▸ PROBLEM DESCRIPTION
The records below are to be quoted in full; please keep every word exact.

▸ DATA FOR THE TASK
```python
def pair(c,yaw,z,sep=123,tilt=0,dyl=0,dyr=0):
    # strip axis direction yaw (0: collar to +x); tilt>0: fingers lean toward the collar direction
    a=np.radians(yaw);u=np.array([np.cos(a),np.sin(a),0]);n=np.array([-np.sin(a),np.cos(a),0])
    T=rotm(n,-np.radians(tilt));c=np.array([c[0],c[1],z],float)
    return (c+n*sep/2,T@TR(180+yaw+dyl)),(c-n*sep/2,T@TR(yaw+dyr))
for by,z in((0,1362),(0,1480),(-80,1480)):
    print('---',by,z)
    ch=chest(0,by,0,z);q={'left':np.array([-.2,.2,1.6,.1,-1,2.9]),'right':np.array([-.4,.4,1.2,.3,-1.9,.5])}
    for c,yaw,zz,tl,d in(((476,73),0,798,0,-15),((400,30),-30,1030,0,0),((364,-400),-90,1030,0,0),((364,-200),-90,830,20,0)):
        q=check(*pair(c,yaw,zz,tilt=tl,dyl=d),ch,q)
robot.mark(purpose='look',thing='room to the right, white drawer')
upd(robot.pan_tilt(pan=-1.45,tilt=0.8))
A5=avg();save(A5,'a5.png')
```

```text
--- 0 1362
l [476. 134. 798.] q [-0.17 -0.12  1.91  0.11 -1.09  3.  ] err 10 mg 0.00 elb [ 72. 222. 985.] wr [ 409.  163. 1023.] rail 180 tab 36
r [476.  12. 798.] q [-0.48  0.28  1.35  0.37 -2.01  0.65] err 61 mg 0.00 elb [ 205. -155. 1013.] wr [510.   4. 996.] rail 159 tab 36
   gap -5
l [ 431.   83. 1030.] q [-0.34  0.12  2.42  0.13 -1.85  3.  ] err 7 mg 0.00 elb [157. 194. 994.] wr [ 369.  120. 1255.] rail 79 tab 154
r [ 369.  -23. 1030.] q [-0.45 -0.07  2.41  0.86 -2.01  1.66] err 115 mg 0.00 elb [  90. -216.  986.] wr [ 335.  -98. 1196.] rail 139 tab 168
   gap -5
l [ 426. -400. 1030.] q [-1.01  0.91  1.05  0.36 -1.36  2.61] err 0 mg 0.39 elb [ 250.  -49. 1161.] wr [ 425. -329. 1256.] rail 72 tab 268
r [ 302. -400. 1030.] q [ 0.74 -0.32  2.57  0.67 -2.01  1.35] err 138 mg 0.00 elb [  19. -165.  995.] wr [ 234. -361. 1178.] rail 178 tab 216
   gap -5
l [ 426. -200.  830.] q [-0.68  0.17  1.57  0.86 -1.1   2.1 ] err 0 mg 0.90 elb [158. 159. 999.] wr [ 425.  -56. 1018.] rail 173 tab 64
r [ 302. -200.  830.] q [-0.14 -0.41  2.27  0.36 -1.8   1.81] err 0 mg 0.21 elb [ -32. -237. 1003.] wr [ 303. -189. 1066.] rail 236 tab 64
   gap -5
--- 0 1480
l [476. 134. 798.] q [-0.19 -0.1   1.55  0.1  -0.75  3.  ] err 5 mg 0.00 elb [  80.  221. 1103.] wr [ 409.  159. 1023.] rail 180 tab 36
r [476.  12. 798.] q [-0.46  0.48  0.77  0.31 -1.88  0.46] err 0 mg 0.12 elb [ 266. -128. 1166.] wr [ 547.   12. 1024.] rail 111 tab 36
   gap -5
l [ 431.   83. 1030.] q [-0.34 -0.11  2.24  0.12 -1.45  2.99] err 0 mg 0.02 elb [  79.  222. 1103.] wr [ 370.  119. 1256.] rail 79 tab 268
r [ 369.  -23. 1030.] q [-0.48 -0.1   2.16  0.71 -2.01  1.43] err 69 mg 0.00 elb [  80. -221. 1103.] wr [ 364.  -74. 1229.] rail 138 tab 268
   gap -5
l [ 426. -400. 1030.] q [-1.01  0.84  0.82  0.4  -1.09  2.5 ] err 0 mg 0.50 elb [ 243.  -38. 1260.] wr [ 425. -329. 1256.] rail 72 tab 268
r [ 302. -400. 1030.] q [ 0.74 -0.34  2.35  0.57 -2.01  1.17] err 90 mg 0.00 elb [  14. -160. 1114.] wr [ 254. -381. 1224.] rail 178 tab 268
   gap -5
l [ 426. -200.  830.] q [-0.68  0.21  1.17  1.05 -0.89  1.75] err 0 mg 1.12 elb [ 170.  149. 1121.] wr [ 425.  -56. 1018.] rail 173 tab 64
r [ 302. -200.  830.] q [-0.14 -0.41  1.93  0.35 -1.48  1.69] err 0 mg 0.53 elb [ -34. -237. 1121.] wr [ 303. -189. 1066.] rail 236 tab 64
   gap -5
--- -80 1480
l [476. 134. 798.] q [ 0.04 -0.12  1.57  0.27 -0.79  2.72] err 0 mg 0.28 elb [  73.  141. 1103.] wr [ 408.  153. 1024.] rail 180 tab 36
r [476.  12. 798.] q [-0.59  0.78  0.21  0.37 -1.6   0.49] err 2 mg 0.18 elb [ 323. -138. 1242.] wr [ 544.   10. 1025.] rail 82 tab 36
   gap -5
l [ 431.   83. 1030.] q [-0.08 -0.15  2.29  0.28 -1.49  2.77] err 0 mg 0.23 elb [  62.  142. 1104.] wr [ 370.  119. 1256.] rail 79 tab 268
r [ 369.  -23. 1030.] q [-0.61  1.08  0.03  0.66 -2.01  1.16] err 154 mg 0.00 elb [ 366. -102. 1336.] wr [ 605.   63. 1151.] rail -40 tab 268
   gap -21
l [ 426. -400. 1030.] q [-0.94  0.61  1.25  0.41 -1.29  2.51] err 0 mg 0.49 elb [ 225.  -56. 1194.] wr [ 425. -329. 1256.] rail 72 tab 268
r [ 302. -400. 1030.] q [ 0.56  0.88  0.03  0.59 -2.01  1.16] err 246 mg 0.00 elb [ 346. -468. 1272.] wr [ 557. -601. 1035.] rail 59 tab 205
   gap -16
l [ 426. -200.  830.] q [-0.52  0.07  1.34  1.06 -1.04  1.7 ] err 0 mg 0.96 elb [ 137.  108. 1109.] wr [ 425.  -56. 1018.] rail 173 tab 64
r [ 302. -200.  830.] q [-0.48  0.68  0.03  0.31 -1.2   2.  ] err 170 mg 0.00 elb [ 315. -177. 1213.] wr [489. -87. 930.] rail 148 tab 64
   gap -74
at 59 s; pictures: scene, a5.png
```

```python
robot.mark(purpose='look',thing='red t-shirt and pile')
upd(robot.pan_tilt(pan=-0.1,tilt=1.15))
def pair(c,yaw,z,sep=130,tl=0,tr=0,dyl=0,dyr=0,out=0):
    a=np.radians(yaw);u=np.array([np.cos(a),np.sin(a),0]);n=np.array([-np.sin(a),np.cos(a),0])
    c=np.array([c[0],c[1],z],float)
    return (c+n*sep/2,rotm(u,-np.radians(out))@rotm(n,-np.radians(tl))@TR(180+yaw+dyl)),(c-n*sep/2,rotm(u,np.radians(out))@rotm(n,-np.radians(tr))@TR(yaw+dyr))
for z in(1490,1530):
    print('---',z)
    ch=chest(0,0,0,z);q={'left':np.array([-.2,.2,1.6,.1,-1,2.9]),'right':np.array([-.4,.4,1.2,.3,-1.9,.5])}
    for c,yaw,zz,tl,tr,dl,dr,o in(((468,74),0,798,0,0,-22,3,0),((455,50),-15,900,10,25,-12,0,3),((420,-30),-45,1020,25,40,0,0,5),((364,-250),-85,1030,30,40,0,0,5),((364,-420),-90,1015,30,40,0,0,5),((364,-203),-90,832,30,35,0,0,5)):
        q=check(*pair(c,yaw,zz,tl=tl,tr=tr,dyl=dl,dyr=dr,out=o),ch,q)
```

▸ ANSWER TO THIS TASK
```python
def pair(c,yaw,z,sep=123,tilt=0,dyl=0,dyr=0):
    # strip axis direction yaw (0: collar to +x); tilt>0: fingers lean toward the collar direction
    a=np.radians(yaw);u=np.array([np.cos(a),np.sin(a),0]);n=np.array([-np.sin(a),np.cos(a),0])
    T=rotm(n,-np.radians(tilt));c=np.array([c[0],c[1],z],float)
    return (c+n*sep/2,T@TR(180+yaw+dyl)),(c-n*sep/2,T@TR(yaw+dyr))
for by,z in((0,1362),(0,1480),(-80,1480)):
    print('---',by,z)
    ch=chest(0,by,0,z);q={'left':np.array([-.2,.2,1.6,.1,-1,2.9]),'right':np.array([-.4,.4,1.2,.3,-1.9,.5])}
    for c,yaw,zz,tl,d in(((476,73),0,798,0,-15),((400,30),-30,1030,0,0),((364,-400),-90,1030,0,0),((364,-200),-90,830,20,0)):
        q=check(*pair(c,yaw,zz,tilt=tl,dyl=d),ch,q)
robot.mark(purpose='look',thing='room to the right, white drawer')
upd(robot.pan_tilt(pan=-1.45,tilt=0.8))
A5=avg();save(A5,'a5.png')
```

```text
--- 0 1362
l [476. 134. 798.] q [-0.17 -0.12  1.91  0.11 -1.09  3.  ] err 10 mg 0.00 elb [ 72. 222. 985.] wr [ 409.  163. 1023.] rail 180 tab 36
r [476.  12. 798.] q [-0.48  0.28  1.35  0.37 -2.01  0.65] err 61 mg 0.00 elb [ 205. -155. 1013.] wr [510.   4. 996.] rail 159 tab 36
   gap -5
l [ 431.   83. 1030.] q [-0.34  0.12  2.42  0.13 -1.85  3.  ] err 7 mg 0.00 elb [157. 194. 994.] wr [ 369.  120. 1255.] rail 79 tab 154
r [ 369.  -23. 1030.] q [-0.45 -0.07  2.41  0.86 -2.01  1.66] err 115 mg 0.00 elb [  90. -216.  986.] wr [ 335.  -98. 1196.] rail 139 tab 168
   gap -5
l [ 426. -400. 1030.] q [-1.01  0.91  1.05  0.36 -1.36  2.61] err 0 mg 0.39 elb [ 250.  -49. 1161.] wr [ 425. -329. 1256.] rail 72 tab 268
r [ 302. -400. 1030.] q [ 0.74 -0.32  2.57  0.67 -2.01  1.35] err 138 mg 0.00 elb [  19. -165.  995.] wr [ 234. -361. 1178.] rail 178 tab 216
   gap -5
l [ 426. -200.  830.] q [-0.68  0.17  1.57  0.86 -1.1   2.1 ] err 0 mg 0.90 elb [158. 159. 999.] wr [ 425.  -56. 1018.] rail 173 tab 64
r [ 302. -200.  830.] q [-0.14 -0.41  2.27  0.36 -1.8   1.81] err 0 mg 0.21 elb [ -32. -237. 1003.] wr [ 303. -189. 1066.] rail 236 tab 64
   gap -5
--- 0 1480
l [476. 134. 798.] q [-0.19 -0.1   1.55  0.1  -0.75  3.  ] err 5 mg 0.00 elb [  80.  221. 1103.] wr [ 409.  159. 1023.] rail 180 tab 36
r [476.  12. 798.] q [-0.46  0.48  0.77  0.31 -1.88  0.46] err 0 mg 0.12 elb [ 266. -128. 1166.] wr [ 547.   12. 1024.] rail 111 tab 36
   gap -5
l [ 431.   83. 1030.] q [-0.34 -0.11  2.24  0.12 -1.45  2.99] err 0 mg 0.02 elb [  79.  222. 1103.] wr [ 370.  119. 1256.] rail 79 tab 268
r [ 369.  -23. 1030.] q [-0.48 -0.1   2.16  0.71 -2.01  1.43] err 69 mg 0.00 elb [  80. -221. 1103.] wr [ 364.  -74. 1229.] rail 138 tab 268
   gap -5
l [ 426. -400. 1030.] q [-1.01  0.84  0.82  0.4  -1.09  2.5 ] err 0 mg 0.50 elb [ 243.  -38. 1260.] wr [ 425. -329. 1256.] rail 72 tab 268
r [ 302. -400. 1030.] q [ 0.74 -0.34  2.35  0.57 -2.01  1.17] err 90 mg 0.00 elb [  14. -160. 1114.] wr [ 254. -381. 1224.] rail 178 tab 268
   gap -5
l [ 426. -200.  830.] q [-0.68  0.21  1.17  1.05 -0.89  1.75] err 0 mg 1.12 elb [ 170.  149. 1121.] wr [ 425.  -56. 1018.] rail 173 tab 64
r [ 302. -200.  830.] q [-0.14 -0.41  1.93  0.35 -1.48  1.69] err 0 mg 0.53 elb [ -34. -237. 1121.] wr [ 303. -189. 1066.] rail 236 tab 64
   gap -5
--- -80 1480
l [476. 134. 798.] q [ 0.04 -0.12  1.57  0.27 -0.79  2.72] err 0 mg 0.28 elb [  73.  141. 1103.] wr [ 408.  153. 1024.] rail 180 tab 36
r [476.  12. 798.] q [-0.59  0.78  0.21  0.37 -1.6   0.49] err 2 mg 0.18 elb [ 323. -138. 1242.] wr [ 544.   10. 1025.] rail 82 tab 36
   gap -5
l [ 431.   83. 1030.] q [-0.08 -0.15  2.29  0.28 -1.49  2.77] err 0 mg 0.23 elb [  62.  142. 1104.] wr [ 370.  119. 1256.] rail 79 tab 268
r [ 369.  -23. 1030.] q [-0.61  1.08  0.03  0.66 -2.01  1.16] err 154 mg 0.00 elb [ 366. -102. 1336.] wr [ 605.   63. 1151.] rail -40 tab 268
   gap -21
l [ 426. -400. 1030.] q [-0.94  0.61  1.25  0.41 -1.29  2.51] err 0 mg 0.49 elb [ 225.  -56. 1194.] wr [ 425. -329. 1256.] rail 72 tab 268
r [ 302. -400. 1030.] q [ 0.56  0.88  0.03  0.59 -2.01  1.16] err 246 mg 0.00 elb [ 346. -468. 1272.] wr [ 557. -601. 1035.] rail 59 tab 205
   gap -16
l [ 426. -200.  830.] q [-0.52  0.07  1.34  1.06 -1.04  1.7 ] err 0 mg 0.96 elb [ 137.  108. 1109.] wr [ 425.  -56. 1018.] rail 173 tab 64
r [ 302. -200.  830.] q [-0.48  0.68  0.03  0.31 -1.2   2.  ] err 170 mg 0.00 elb [ 315. -177. 1213.] wr [489. -87. 930.] rail 148 tab 64
   gap -74
at 59 s; pictures: scene, a5.png
```

```python
robot.mark(purpose='look',thing='red t-shirt and pile')
upd(robot.pan_tilt(pan=-0.1,tilt=1.15))
def pair(c,yaw,z,sep=130,tl=0,tr=0,dyl=0,dyr=0,out=0):
    a=np.radians(yaw);u=np.array([np.cos(a),np.sin(a),0]);n=np.array([-np.sin(a),np.cos(a),0])
    c=np.array([c[0],c[1],z],float)
    return (c+n*sep/2,rotm(u,-np.radians(out))@rotm(n,-np.radians(tl))@TR(180+yaw+dyl)),(c-n*sep/2,rotm(u,np.radians(out))@rotm(n,-np.radians(tr))@TR(yaw+dyr))
for z in(1490,1530):
    print('---',z)
    ch=chest(0,0,0,z);q={'left':np.array([-.2,.2,1.6,.1,-1,2.9]),'right':np.array([-.4,.4,1.2,.3,-1.9,.5])}
    for c,yaw,zz,tl,tr,dl,dr,o in(((468,74),0,798,0,0,-22,3,0),((455,50),-15,900,10,25,-12,0,3),((420,-30),-45,1020,25,40,0,0,5),((364,-250),-85,1030,30,40,0,0,5),((364,-420),-90,1015,30,40,0,0,5),((364,-203),-90,832,30,35,0,0,5)):
        q=check(*pair(c,yaw,zz,tl=tl,tr=tr,dyl=dl,dyr=dr,out=o),ch,q)
```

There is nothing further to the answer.